Cam4DOcc: Benchmark for Camera-Only 4D Occupancy Forecasting in Autonomous Driving Applications

TL;DR

Cam4DOcc introduces the first benchmark for camera-only 4D occupancy forecasting in autonomous driving, combining a new dataset format derived from nuScenes, nuScenes-Occupancy, and Lyft-Level5 with a standardized four-task evaluation protocol. It provides four baselines and a novel end-to-end network, OCFNet, that jointly forecasts present and near-future occupancy and 3D backward centripetal flow. Across extensive experiments, OCFNet consistently outperforms baselines in near-term forecast accuracy, demonstrating the value of end-to-end spatiotemporal modeling and flow guidance for 4D occupancy prediction. The work highlights the feasibility and potential of purely camera-based 4D occupancy forecasting and lays a foundation for future research in longer horizons and more efficient training regimes.

Abstract

Understanding how the surrounding environment changes is crucial for performing downstream tasks safely and reliably in autonomous driving applications.
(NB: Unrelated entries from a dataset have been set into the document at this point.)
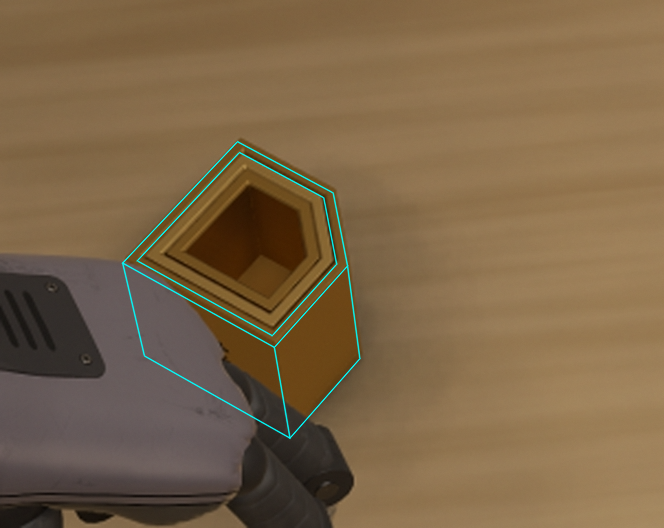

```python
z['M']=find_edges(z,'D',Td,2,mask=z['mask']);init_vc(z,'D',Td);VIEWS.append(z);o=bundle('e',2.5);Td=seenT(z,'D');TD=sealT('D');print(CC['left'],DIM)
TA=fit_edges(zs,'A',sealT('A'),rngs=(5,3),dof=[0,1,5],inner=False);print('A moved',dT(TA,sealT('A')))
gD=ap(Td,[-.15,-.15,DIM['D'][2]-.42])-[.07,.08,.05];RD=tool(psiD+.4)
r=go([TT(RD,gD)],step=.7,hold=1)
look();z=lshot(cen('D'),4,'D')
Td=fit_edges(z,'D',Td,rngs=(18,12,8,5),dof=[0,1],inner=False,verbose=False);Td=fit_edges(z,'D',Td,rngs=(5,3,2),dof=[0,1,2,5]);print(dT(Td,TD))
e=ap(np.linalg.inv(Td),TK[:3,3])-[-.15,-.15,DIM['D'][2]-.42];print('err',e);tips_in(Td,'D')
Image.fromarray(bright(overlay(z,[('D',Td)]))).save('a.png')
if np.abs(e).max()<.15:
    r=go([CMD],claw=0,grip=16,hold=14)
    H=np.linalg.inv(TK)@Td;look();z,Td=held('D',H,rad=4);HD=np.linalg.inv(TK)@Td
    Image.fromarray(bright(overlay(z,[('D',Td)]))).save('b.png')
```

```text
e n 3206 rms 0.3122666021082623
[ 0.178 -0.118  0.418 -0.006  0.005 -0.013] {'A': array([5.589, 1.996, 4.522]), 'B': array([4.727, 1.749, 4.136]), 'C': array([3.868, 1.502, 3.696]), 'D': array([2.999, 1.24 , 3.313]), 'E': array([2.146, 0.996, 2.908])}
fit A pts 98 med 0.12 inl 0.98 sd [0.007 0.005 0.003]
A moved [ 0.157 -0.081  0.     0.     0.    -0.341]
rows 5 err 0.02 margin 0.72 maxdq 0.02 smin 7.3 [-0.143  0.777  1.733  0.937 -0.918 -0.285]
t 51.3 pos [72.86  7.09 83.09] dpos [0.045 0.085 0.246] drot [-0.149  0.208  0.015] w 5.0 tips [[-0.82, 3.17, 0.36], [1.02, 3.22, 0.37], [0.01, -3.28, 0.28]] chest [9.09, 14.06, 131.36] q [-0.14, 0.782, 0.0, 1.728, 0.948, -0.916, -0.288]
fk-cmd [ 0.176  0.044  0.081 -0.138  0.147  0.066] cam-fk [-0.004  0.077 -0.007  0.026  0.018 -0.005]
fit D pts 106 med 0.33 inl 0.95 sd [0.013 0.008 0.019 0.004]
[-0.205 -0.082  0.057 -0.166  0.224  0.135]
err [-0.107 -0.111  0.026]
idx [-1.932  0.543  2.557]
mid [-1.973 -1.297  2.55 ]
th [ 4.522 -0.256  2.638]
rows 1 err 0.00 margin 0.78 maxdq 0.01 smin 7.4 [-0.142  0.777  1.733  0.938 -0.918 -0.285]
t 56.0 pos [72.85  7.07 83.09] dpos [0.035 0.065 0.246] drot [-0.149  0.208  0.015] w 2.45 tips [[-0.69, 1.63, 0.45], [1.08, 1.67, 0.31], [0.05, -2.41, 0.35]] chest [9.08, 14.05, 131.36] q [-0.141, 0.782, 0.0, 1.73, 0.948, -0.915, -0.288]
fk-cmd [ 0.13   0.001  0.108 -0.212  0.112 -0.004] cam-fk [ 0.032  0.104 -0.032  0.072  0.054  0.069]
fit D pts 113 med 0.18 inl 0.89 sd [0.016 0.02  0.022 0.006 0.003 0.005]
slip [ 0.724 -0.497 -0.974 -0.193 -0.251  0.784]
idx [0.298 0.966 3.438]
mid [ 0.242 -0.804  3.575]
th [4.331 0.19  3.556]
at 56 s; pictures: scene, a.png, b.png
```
Recent occupancy estimation techniques using only camera images as input can provide dense occupancy representations of large-scale scenes based on the current observation. However, they are mostly limited to representing the current 3D space and do not consider the future state of surrounding objects along the time axis. To extend camera-only occupancy estimation into spatiotemporal prediction, we propose Cam4DOcc, a new benchmark for camera-only 4D occupancy forecasting, evaluating the surrounding scene changes in a near future. We build our benchmark based on multiple publicly available datasets, including nuScenes, nuScenes-Occupancy, and Lyft-Level5, which provides sequential occupancy states of general movable and static objects, as well as their 3D backward centripetal flow. To establish this benchmark for future research with comprehensive comparisons, we introduce four baseline types from diverse camera-based perception and prediction implementations, including a static-world occupancy model, voxelization of point cloud prediction, 2D-3D instance-based prediction, and our proposed novel end-to-end 4D occupancy forecasting network. Furthermore, the standardized evaluation protocol for preset multiple tasks is also provided to compare the performance of all the proposed baselines on present and future occupancy estimation with respect to objects of interest in autonomous driving scenarios. The dataset and our implementation of all four baselines in the proposed Cam4DOcc benchmark will be released here: https://github.com/haomo-ai/Cam4DOcc.

Figures (11)

• Figure 1: Cam4DOcc focuses on providing a novel dataset format, creating baselines modified from off-the-shelf camera-based perception and prediction approaches, and proposing a standardized evaluation protocol for the 4D occupancy forecasting task.
• Figure 2: Overall pipeline of constructing dataset in our Cam4DOcc based on the original nuScenes and nuScenes-Occupancy. The dataset is reorganized into a novel format that considers both general movable and static categories for the unified 4D occupancy forecasting task.
• Figure 3: Four types of baselines are proposed in the Cam4DOcc benchmark from the extension of occupancy prediction, point cloud prediction, and 2D instance prediction, as well as our end-to-end 4D occupancy forecasting network.
• Figure 4: System overview of our proposed OCFNet.
• Figure 5: Visualization of forecasting inflated GMO by our proposed OCFNet. The prediction results and ground truth from timestamps 1 to $N_f$ are assigned colors from dark to light. The motion trend of each moving object is represented by red arrows.